The “Google Phone” is real, judging by the multitude of photos available and tweets by lucky staff recipients, but why is it necessary?

Does Google want to change the cellphone industry? Is it worried that Android adoption will stall? I would say no on both counts. The Google phone is necessary because the company feels an Apple-like need to control the user experience.

We have seen this from Google already in its introduction of the Chrome browser and announcement of the Chrome operating system. Both were created to load web pages and applications faster and make them more central to the user experience, thereby benefiting Google’s search-advertising cash cow.

Google also likes end-to-end control of its own processes. It has made its own hardware for its search business – it thinks it knows best in putting together the servers that process search queries.

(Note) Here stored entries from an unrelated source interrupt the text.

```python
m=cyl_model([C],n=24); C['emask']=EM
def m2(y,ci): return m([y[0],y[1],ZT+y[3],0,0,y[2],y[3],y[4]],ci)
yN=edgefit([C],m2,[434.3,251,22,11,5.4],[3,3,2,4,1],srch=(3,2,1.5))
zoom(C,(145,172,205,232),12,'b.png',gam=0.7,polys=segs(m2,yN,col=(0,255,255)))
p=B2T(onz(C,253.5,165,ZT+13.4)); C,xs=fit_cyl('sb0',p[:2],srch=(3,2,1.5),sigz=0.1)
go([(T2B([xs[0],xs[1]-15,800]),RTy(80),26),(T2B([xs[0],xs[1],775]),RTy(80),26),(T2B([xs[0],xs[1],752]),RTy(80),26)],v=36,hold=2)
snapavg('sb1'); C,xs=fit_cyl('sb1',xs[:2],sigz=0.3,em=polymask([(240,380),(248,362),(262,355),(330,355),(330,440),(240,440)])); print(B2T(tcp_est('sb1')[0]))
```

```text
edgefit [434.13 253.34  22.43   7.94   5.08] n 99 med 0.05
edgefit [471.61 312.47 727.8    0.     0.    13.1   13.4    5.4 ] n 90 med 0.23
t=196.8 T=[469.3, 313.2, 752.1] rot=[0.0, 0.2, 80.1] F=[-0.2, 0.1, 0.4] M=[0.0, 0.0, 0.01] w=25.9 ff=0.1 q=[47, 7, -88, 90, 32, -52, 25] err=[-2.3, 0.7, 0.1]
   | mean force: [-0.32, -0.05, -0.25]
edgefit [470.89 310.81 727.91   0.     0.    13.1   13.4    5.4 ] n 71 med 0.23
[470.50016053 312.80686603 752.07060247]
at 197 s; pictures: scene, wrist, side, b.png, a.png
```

Google, like Apple, feels it has the ability to deliver its own complete and distinctive service to users. But while Apple has never licensed its iPhone operating system and interface to any other handset makers, Google has done so from the start with Android.

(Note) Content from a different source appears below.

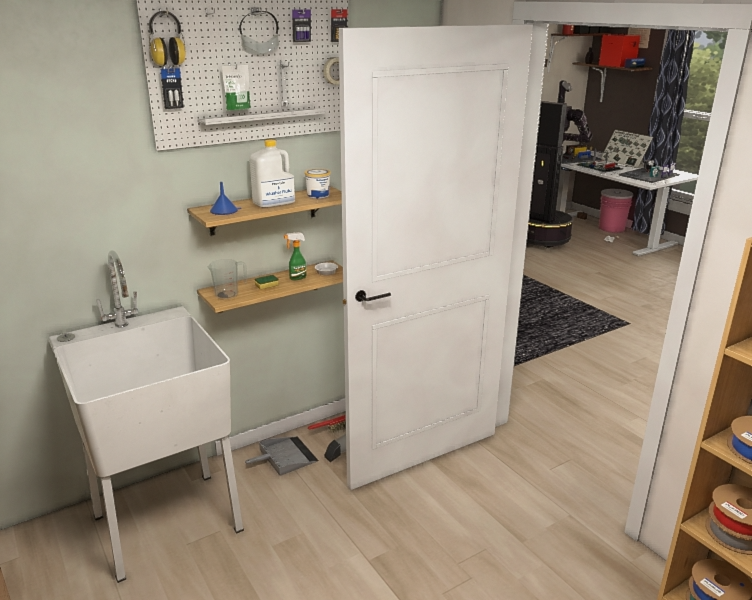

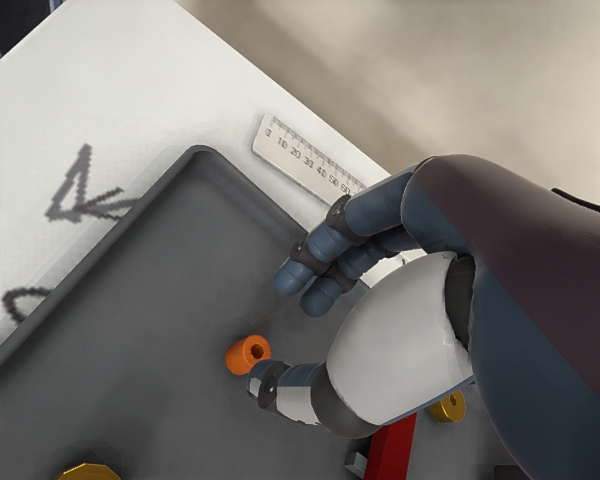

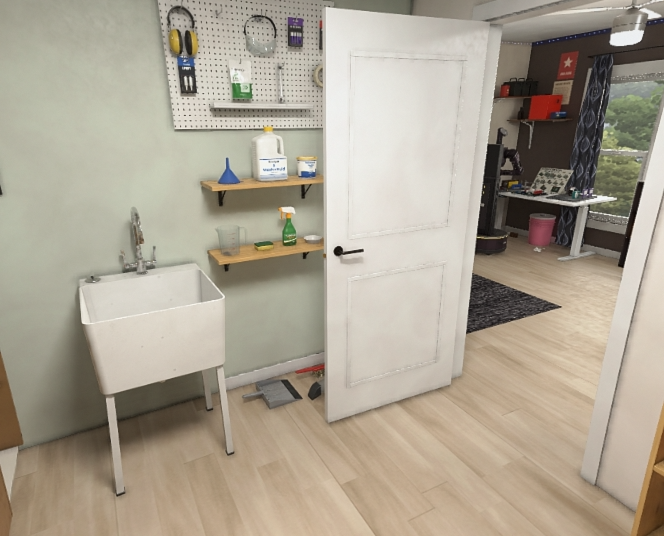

Google’s move into the territory of handset makers will not therefore cause the same alarm as the iPhone did. But it will still make phone makers investing in Android feel that the playing field is no longer level, with the Google Phone being optimised for the latest improvements in Android.

At least there is no suggestion that the Google Phone will be free, unlike other disruptive services, from Google Analytics to Google Voice.

According to a Reuters report that appears to be sourced from Deutsche Telekom, Google will sell its phone at a subsidised price through T-Mobile from next month, with the usual two-year contract.

It looks very appealing from the photos and specifications reported – similar to HTC’s HD2 Windows Mobile phone, with a 1GHz Qualcomm Snapdragon processor and large screen. But it will be one of a growing number of Android phones and not a game-changer in any sense.

Ashok Kumar, NorthEast Securities analyst, does not see it as a one-off – there will be a series of Google phones, as well as a Google netbook running Chrome, he says.

That would make sense too, especially to a company of Google’s relentless logic.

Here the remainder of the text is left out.